What target should I put in the equivalent systemd unit file for run level S?

Wimateeka
  • 1,005
  • Your first link says that it’s for single-user mode, not shutdown. – Stephen Kitt Mar 31 '20 at 14:11
  • Haha, you're right. I just saw "Runlevels 0, 6 and S are reserved for shutdown," and stopped reading there because my brain said "Oh, S for shutdown. Makes sense". I'll edit accordingly, thanks! – Wimateeka Mar 31 '20 at 14:44

1 Answers1

0

S has no direct correspondence in systemd. The systemd-sysv-generator program does not handle such van Smoorenburg rc scripts.

Debian used to have a patched version of that program that wrapped a rc script that used S inside a service unit with no default dependencies and that was wanted-by sysinit.target. This was imperfect, but then all of the operation of systemd-sysv-generator is imperfect, because there is no one-size-fits-all mechanistic way to translate van Smoorenburg rc scripts.

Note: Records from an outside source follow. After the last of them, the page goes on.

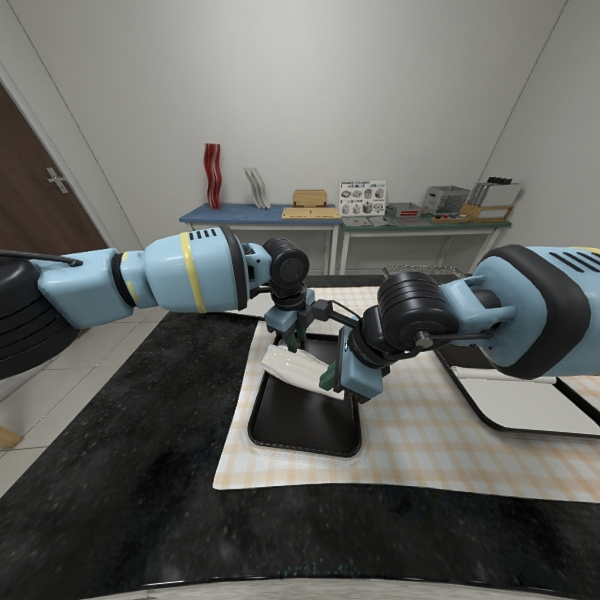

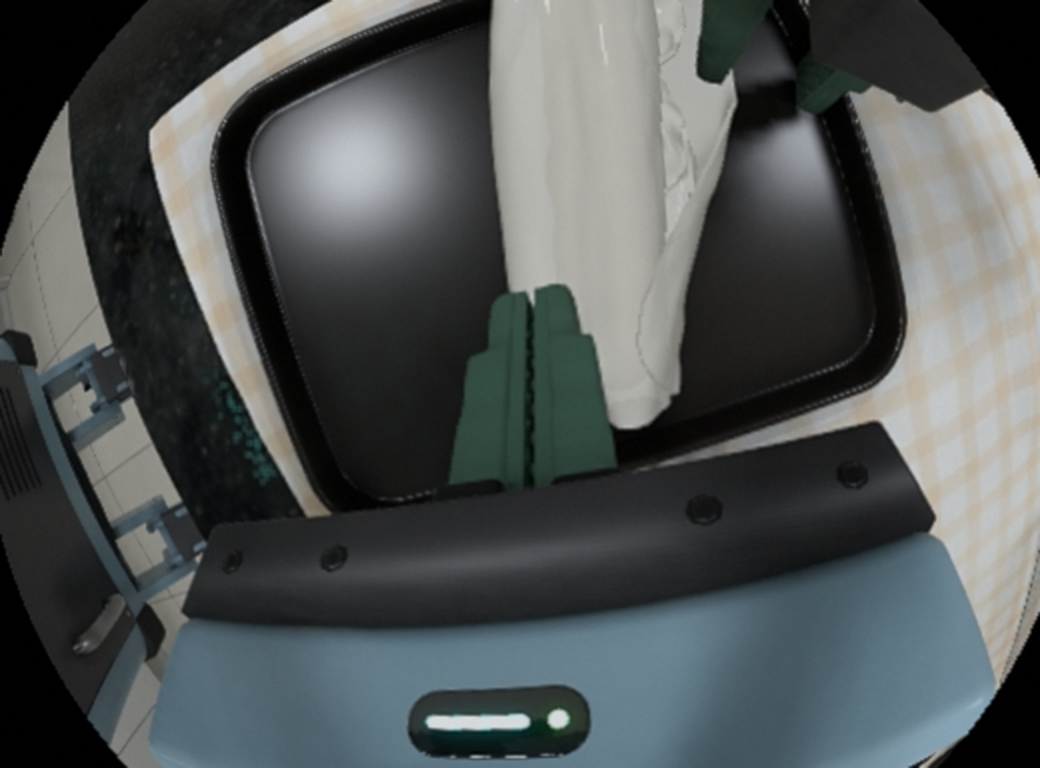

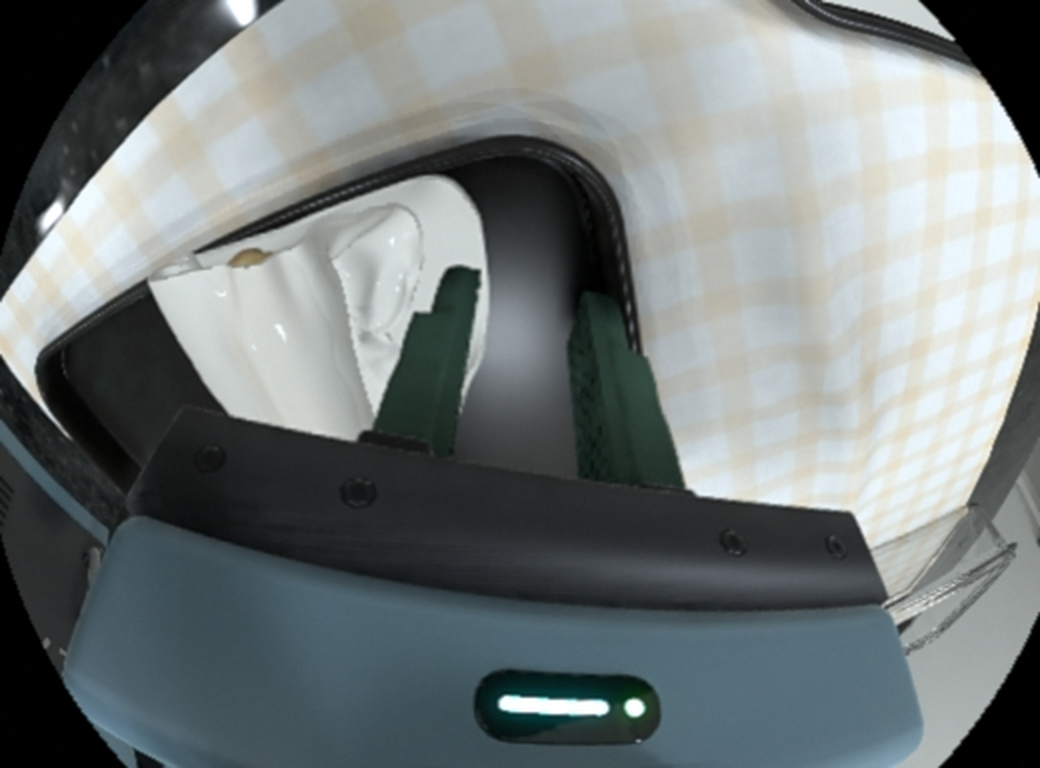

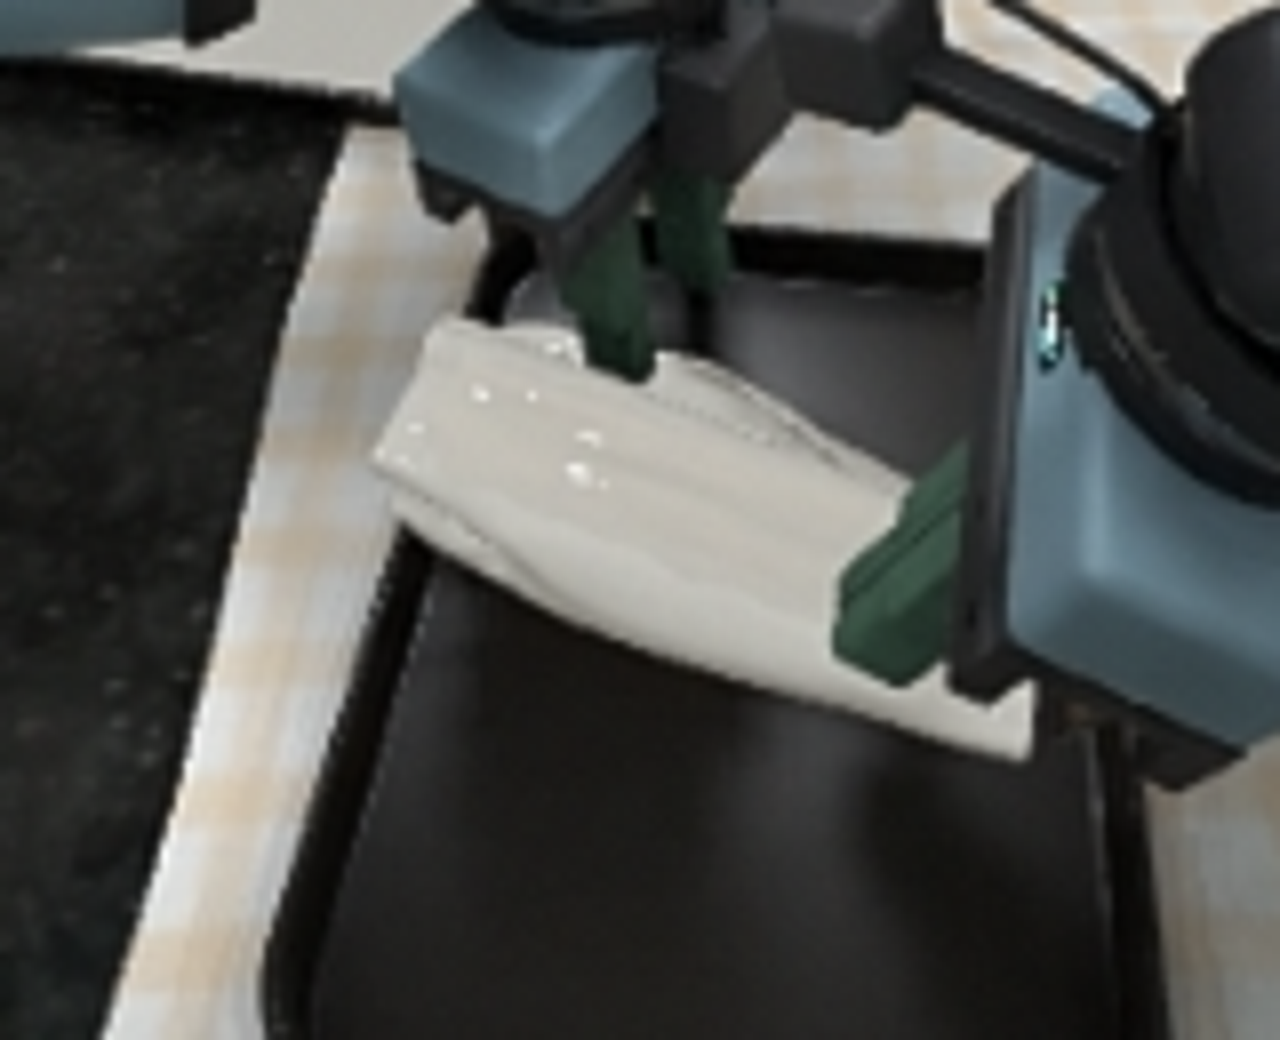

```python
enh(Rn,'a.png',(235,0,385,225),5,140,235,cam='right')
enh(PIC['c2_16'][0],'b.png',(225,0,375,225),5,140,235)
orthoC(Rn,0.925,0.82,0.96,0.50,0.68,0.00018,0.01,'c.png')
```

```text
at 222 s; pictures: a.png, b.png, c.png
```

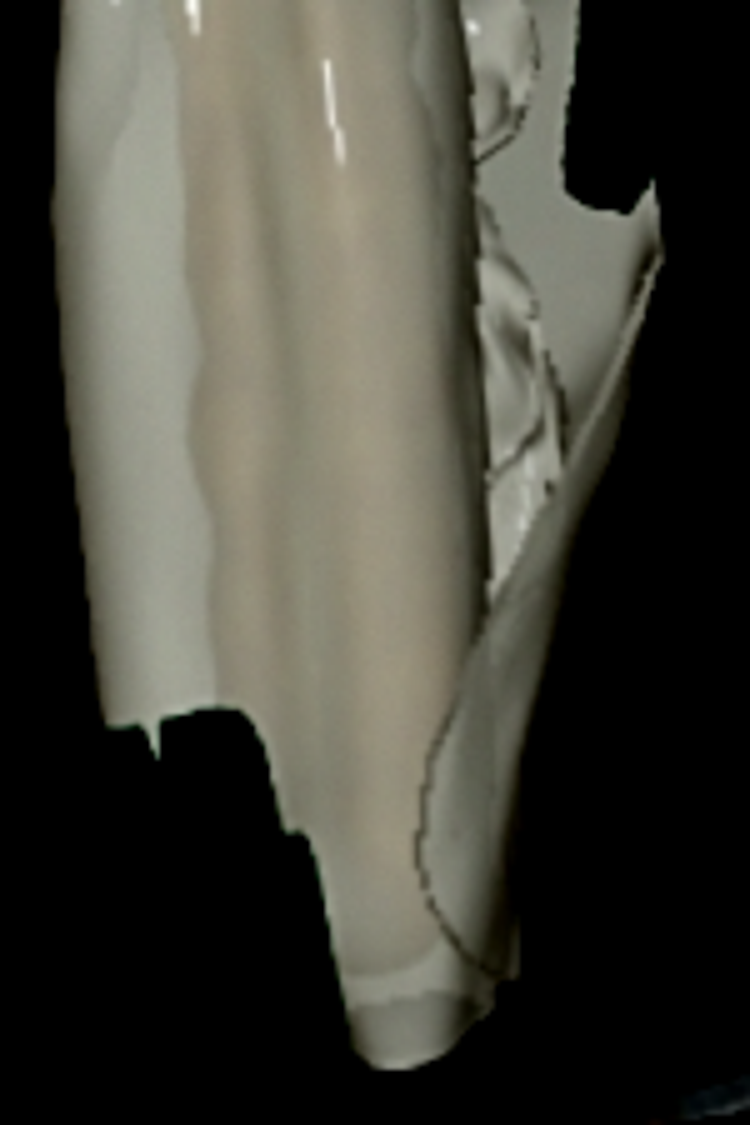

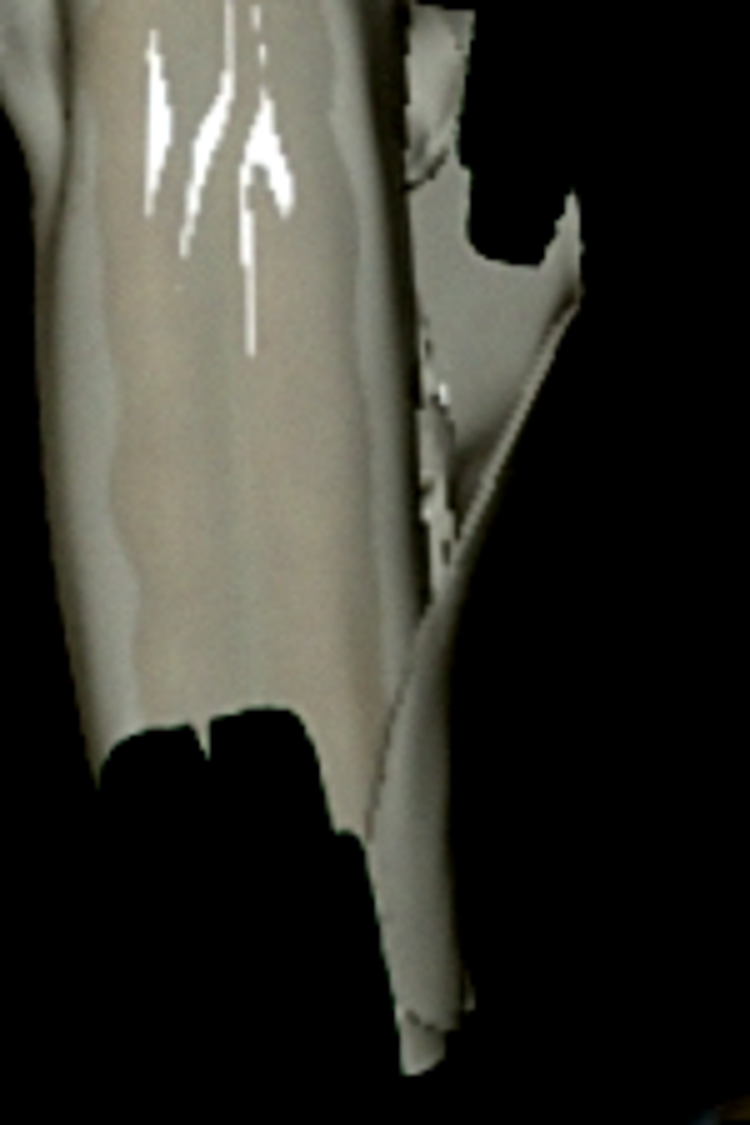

The Debian systemd people did away with the patch back in July 2016, when they believed that all of the van Smoorenburg rc scripts in Debian that used S had been superseded with proper service units. Yours appears to be home grown.

In this case, you are better off completely forgetting about the S run-level. My educated guess, based upon no more than the description, is that what you really should be making is a service unit that is:

DefaultDependencies=no
After=local-fs.target
Before=network-pre.target
Wants=network-pre.target
and that is Wanted-By something suitable, possibly basic.target.

Depending from what your service actually does, that ordering after local-fs.target may well be overkill. But that's something only you can determine.